For this reason, business experts view analytics as both an art and a science:

  • Art because it involves carefully curating the elements so that they work well together to create the best possible customer experience you can offer.
  • Science as it can be used to create the right combination of prices, categories, selections, shipping methods and other details crucial to customer satisfaction.
  1. Identify at-risk customers to reduce churn .

Customer churn — also known as customer churn — describes the percentage of customers who decided to stop acquiring a company's offerings during a certain period of time. Basically, they are once loyal customers who end up canceling subscriptions or services or no longer visiting a certain store.

This is an essential metric in any type of business, primarily because it costs less to retain customers who are already loyal to your brand than to attract new ones.

With analytics, you can identify at-risk customers and take proactive steps to keep them with you. This way you have the chance to get it right by them .

  1. Improve resource management.

General analytics can also help organizations allocate resources intelligently and efficiently .
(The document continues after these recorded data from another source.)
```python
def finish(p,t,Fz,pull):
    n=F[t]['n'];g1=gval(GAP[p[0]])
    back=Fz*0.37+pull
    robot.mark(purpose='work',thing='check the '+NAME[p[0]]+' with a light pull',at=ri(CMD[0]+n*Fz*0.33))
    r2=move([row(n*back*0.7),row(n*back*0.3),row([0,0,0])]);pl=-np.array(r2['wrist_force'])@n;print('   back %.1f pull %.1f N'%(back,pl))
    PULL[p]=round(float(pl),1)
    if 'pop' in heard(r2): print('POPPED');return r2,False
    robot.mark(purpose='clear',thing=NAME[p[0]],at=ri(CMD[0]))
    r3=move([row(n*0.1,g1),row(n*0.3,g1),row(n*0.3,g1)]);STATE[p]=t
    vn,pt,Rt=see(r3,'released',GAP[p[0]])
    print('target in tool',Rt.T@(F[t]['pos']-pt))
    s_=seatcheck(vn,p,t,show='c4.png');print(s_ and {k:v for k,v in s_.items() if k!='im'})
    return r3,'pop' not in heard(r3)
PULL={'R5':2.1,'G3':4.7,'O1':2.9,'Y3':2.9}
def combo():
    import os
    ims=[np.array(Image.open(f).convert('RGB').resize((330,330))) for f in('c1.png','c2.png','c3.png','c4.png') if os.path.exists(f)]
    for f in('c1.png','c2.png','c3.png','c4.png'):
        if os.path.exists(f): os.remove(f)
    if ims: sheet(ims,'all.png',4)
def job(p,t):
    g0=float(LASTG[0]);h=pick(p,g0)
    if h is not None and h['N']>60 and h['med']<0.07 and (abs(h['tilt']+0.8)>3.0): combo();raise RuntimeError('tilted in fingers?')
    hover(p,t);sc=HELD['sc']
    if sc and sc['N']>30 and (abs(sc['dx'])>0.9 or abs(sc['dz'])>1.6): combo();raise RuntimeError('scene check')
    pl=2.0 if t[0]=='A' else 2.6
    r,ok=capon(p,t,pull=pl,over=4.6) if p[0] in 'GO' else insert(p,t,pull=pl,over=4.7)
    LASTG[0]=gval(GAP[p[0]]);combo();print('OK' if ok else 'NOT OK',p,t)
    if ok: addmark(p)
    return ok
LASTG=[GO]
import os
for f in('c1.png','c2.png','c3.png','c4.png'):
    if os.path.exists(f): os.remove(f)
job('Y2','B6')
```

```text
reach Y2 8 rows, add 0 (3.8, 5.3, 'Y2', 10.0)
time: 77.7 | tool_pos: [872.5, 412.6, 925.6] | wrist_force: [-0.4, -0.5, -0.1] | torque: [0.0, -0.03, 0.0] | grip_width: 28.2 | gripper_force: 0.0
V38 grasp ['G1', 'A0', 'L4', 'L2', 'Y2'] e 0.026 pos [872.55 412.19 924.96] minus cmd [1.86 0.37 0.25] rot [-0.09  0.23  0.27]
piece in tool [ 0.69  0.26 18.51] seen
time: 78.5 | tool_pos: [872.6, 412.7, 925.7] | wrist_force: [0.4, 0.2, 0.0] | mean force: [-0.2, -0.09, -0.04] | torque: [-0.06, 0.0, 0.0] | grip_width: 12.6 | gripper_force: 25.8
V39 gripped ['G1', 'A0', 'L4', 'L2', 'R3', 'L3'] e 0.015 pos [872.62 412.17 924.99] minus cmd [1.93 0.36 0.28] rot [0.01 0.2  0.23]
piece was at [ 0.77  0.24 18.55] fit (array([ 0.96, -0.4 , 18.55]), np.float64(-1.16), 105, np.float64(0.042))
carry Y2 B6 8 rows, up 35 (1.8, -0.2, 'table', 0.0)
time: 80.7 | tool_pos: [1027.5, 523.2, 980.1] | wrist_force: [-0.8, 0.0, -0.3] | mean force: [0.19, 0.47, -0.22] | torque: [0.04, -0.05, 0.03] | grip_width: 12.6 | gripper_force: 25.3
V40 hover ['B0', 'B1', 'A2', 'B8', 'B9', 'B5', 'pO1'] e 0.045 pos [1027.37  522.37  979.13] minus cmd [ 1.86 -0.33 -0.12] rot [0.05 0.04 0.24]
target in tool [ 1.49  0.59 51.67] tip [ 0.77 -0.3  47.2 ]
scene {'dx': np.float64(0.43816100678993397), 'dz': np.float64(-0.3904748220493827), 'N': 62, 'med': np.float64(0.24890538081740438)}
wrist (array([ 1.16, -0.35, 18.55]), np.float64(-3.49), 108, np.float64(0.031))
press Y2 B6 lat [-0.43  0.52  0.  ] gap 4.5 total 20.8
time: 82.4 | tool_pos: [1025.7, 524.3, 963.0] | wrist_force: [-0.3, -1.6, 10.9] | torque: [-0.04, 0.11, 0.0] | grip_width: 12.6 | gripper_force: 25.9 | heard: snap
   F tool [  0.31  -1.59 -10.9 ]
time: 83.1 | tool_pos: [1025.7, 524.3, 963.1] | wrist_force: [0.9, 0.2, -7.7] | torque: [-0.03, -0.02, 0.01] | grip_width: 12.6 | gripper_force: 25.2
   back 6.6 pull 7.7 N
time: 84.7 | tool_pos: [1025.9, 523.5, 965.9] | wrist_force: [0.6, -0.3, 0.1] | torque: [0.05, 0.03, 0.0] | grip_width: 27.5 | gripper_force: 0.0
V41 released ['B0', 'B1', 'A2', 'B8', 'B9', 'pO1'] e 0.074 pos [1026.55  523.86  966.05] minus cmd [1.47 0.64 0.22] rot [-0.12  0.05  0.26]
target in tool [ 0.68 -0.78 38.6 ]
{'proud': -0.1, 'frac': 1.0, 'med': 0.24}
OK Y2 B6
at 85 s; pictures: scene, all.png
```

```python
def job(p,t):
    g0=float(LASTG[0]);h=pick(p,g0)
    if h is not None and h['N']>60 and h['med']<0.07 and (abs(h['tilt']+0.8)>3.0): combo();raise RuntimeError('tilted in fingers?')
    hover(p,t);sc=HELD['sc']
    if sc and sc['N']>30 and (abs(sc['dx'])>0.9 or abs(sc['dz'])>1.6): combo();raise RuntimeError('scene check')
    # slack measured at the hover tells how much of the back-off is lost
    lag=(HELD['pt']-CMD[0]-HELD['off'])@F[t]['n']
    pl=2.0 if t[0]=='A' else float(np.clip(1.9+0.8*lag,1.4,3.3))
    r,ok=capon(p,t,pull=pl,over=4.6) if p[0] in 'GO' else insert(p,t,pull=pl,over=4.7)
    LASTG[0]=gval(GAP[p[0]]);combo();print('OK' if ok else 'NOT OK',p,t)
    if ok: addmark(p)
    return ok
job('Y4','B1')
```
By combining information about logistics, step counts, and customer behavior, businesses can plan staffing and inventory schedules in advance. This will allow customers to enjoy prompt service and a better overall shopping experience.

Of course, this is not limited to product-oriented companies. Analytics also helps service-oriented companies better allocate staff time by reducing unnecessary or futile steps and optimizing their processes.

Reverse this customer's frown

Customer dissatisfaction can turn into customer churn, but that doesn't mean all hope is lost.

You can always reverse that frown by using analytics effectively.